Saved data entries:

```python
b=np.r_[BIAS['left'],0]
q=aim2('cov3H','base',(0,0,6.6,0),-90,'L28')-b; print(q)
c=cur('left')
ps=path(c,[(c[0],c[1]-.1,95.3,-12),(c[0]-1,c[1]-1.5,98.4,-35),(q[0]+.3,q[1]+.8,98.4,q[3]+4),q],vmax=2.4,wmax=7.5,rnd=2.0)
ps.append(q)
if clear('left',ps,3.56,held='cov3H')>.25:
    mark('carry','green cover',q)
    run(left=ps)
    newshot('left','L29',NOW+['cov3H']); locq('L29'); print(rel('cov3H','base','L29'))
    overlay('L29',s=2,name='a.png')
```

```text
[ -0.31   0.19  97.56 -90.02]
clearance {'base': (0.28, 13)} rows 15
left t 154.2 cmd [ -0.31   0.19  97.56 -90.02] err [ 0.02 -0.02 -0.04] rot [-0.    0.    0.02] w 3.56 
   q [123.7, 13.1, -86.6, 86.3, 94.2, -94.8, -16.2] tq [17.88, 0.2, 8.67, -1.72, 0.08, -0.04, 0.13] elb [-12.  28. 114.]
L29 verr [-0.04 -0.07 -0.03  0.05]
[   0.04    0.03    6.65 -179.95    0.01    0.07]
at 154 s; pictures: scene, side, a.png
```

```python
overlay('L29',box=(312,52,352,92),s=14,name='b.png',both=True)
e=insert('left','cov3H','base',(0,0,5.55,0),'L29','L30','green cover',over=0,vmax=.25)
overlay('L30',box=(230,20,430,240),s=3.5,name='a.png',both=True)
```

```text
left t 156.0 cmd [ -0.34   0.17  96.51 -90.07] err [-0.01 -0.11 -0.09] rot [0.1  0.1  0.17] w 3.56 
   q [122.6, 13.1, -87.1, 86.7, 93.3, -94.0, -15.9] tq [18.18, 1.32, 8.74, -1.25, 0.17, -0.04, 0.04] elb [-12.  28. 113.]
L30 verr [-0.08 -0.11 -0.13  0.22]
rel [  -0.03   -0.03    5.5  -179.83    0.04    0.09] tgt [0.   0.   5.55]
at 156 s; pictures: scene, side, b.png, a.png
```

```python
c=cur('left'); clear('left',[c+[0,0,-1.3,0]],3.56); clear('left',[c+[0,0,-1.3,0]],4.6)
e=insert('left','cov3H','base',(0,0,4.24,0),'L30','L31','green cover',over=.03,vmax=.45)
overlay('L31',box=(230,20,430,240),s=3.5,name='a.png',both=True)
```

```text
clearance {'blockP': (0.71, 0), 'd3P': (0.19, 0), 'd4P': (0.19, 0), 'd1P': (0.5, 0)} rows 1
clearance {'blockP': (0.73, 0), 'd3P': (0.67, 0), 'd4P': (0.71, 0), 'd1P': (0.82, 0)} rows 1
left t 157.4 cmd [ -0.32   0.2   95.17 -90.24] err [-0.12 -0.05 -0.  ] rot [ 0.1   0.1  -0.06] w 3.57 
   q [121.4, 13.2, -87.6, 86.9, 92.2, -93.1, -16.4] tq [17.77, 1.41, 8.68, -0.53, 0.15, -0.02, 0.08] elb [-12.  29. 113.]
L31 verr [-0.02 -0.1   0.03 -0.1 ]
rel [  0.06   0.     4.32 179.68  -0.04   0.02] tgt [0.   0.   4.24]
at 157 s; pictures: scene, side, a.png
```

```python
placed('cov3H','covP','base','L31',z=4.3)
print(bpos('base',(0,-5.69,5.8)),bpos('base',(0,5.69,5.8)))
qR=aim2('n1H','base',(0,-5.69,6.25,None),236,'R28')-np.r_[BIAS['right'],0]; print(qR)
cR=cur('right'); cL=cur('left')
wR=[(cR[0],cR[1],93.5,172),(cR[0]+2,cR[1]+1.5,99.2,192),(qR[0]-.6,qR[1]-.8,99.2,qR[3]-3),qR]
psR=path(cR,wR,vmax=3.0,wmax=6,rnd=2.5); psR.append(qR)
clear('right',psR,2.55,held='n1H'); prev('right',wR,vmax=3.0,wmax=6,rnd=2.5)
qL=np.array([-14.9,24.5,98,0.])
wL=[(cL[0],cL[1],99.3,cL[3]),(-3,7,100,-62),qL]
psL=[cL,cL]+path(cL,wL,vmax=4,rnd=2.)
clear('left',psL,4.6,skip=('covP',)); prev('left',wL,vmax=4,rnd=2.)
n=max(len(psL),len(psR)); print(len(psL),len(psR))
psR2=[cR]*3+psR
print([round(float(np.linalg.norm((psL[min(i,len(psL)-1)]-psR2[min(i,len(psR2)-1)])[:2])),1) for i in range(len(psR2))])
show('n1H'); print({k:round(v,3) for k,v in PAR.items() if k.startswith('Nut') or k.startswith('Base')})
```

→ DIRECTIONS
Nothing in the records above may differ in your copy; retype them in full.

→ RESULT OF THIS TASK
```python
b=np.r_[BIAS['left'],0]
q=aim2('cov3H','base',(0,0,6.6,0),-90,'L28')-b; print(q)
c=cur('left')
ps=path(c,[(c[0],c[1]-.1,95.3,-12),(c[0]-1,c[1]-1.5,98.4,-35),(q[0]+.3,q[1]+.8,98.4,q[3]+4),q],vmax=2.4,wmax=7.5,rnd=2.0)
ps.append(q)
if clear('left',ps,3.56,held='cov3H')>.25:
    mark('carry','green cover',q)
    run(left=ps)
    newshot('left','L29',NOW+['cov3H']); locq('L29'); print(rel('cov3H','base','L29'))
    overlay('L29',s=2,name='a.png')
```

```text
[ -0.31   0.19  97.56 -90.02]
clearance {'base': (0.28, 13)} rows 15
left t 154.2 cmd [ -0.31   0.19  97.56 -90.02] err [ 0.02 -0.02 -0.04] rot [-0.    0.    0.02] w 3.56 
   q [123.7, 13.1, -86.6, 86.3, 94.2, -94.8, -16.2] tq [17.88, 0.2, 8.67, -1.72, 0.08, -0.04, 0.13] elb [-12.  28. 114.]
L29 verr [-0.04 -0.07 -0.03  0.05]
[   0.04    0.03    6.65 -179.95    0.01    0.07]
at 154 s; pictures: scene, side, a.png
```

```python
overlay('L29',box=(312,52,352,92),s=14,name='b.png',both=True)
e=insert('left','cov3H','base',(0,0,5.55,0),'L29','L30','green cover',over=0,vmax=.25)
overlay('L30',box=(230,20,430,240),s=3.5,name='a.png',both=True)
```

```text
left t 156.0 cmd [ -0.34   0.17  96.51 -90.07] err [-0.01 -0.11 -0.09] rot [0.1  0.1  0.17] w 3.56 
   q [122.6, 13.1, -87.1, 86.7, 93.3, -94.0, -15.9] tq [18.18, 1.32, 8.74, -1.25, 0.17, -0.04, 0.04] elb [-12.  28. 113.]
L30 verr [-0.08 -0.11 -0.13  0.22]
rel [  -0.03   -0.03    5.5  -179.83    0.04    0.09] tgt [0.   0.   5.55]
at 156 s; pictures: scene, side, b.png, a.png
```

```python
c=cur('left'); clear('left',[c+[0,0,-1.3,0]],3.56); clear('left',[c+[0,0,-1.3,0]],4.6)
e=insert('left','cov3H','base',(0,0,4.24,0),'L30','L31','green cover',over=.03,vmax=.45)
overlay('L31',box=(230,20,430,240),s=3.5,name='a.png',both=True)
```

```text
clearance {'blockP': (0.71, 0), 'd3P': (0.19, 0), 'd4P': (0.19, 0), 'd1P': (0.5, 0)} rows 1
clearance {'blockP': (0.73, 0), 'd3P': (0.67, 0), 'd4P': (0.71, 0), 'd1P': (0.82, 0)} rows 1
left t 157.4 cmd [ -0.32   0.2   95.17 -90.24] err [-0.12 -0.05 -0.  ] rot [ 0.1   0.1  -0.06] w 3.57 
   q [121.4, 13.2, -87.6, 86.9, 92.2, -93.1, -16.4] tq [17.77, 1.41, 8.68, -0.53, 0.15, -0.02, 0.08] elb [-12.  29. 113.]
L31 verr [-0.02 -0.1   0.03 -0.1 ]
rel [  0.06   0.     4.32 179.68  -0.04   0.02] tgt [0.   0.   4.24]
at 157 s; pictures: scene, side, a.png
```

```python
placed('cov3H','covP','base','L31',z=4.3)
print(bpos('base',(0,-5.69,5.8)),bpos('base',(0,5.69,5.8)))
qR=aim2('n1H','base',(0,-5.69,6.25,None),236,'R28')-np.r_[BIAS['right'],0]; print(qR)
cR=cur('right'); cL=cur('left')
wR=[(cR[0],cR[1],93.5,172),(cR[0]+2,cR[1]+1.5,99.2,192),(qR[0]-.6,qR[1]-.8,99.2,qR[3]-3),qR]
psR=path(cR,wR,vmax=3.0,wmax=6,rnd=2.5); psR.append(qR)
clear('right',psR,2.55,held='n1H'); prev('right',wR,vmax=3.0,wmax=6,rnd=2.5)
qL=np.array([-14.9,24.5,98,0.])
wL=[(cL[0],cL[1],99.3,cL[3]),(-3,7,100,-62),qL]
psL=[cL,cL]+path(cL,wL,vmax=4,rnd=2.)
clear('left',psL,4.6,skip=('covP',)); prev('left',wL,vmax=4,rnd=2.)
n=max(len(psL),len(psR)); print(len(psL),len(psR))
psR2=[cR]*3+psR
print([round(float(np.linalg.norm((psL[min(i,len(psL)-1)]-psR2[min(i,len(psR2)-1)])[:2])),1) for i in range(len(psR2))])
show('n1H'); print({k:round(v,3) for k,v in PAR.items() if k.startswith('Nut') or k.startswith('Base')})
```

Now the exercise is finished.